Der exakte Blick

Anamorph – Die Kunst zu töten

Anamorph – Die Kunst zu tötenBei einem Vortrag erläutert der Polizist Stan Aubray seine Sicht auf die polizeiliche Ermittlungsarbeit bei Serienkillermorden: „Keine voreiligen Rückschlüsse. Vermeiden Sie psychologisierende Spekulationen im Hinblick auf die Absichten des Mörders. Wir werden wahrscheinlich nie erfahren, warum er das getan hat. Vielleicht weiß er es selbst nicht“. Und nach ein paar weiteren Tatortfotos erklärt er: „Betrachten Sie die Abgrenzung des Tatorts als eine Art Rahmen und beschränken Sie ihre Analyse auf das, was sich darin befindet“. Aubrays Worte bilden eine Art Bauplan für „Anamorph“, da die Figur des Serienkillers jenseits seiner prominent ins Bild gerückten Mordarrangements keinen nennenswerten erzählerischen Raum erhält, und auch die Ermittlungsarbeit an keiner Stelle über das Entschlüsseln der Tatortszenerien hinaus geht. Befragungen von Freunden, Verwandten oder Arbeitskollegen der Opfer sucht man hier vergeblich.

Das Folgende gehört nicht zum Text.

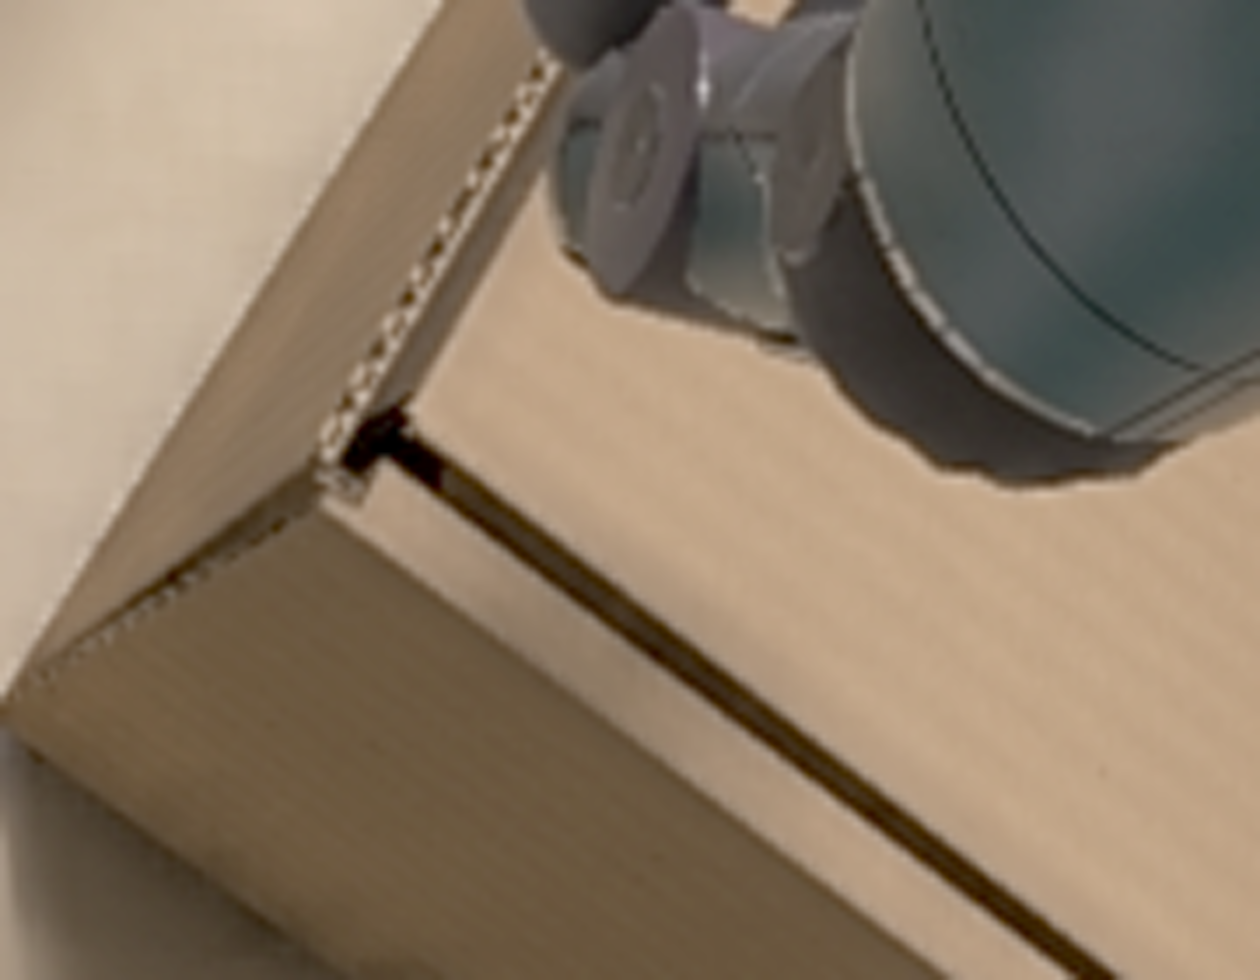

Der Film legt den eindeutigen Schwerpunkt auf das Präsentieren der Tatorte sowie auf die Hauptfigur des Polizisten Stan Aubray. Alle anderen Details – wie die Nebenfiguren - dienen nur dazu, der Haupterzählung einen Rahmen zu geben. Aubray hatte seinerzeit die Ermittlungen gegen einen „Onkel Eddie“ genannten Serienkilller durchgeführt. Nachdem ein Verdächtiger erschossen wurde, fanden keine weiteren Morde nach der Onkel-Eddie-Methode statt, so dass die Polizei die Ermittlungen einstellte. Aubry wurde befördert. Er hat sich jedoch nie vollständig davon erholt, dass er eines der Opfer kannte, aber trotz der drohenden Gefahr nicht retten konnte. Eine neue Mordserie nach der alten Handschrift ruft Aubray wieder auf den Plan. Handelt es sich um Onkel Eddie oder einen Nachahmer?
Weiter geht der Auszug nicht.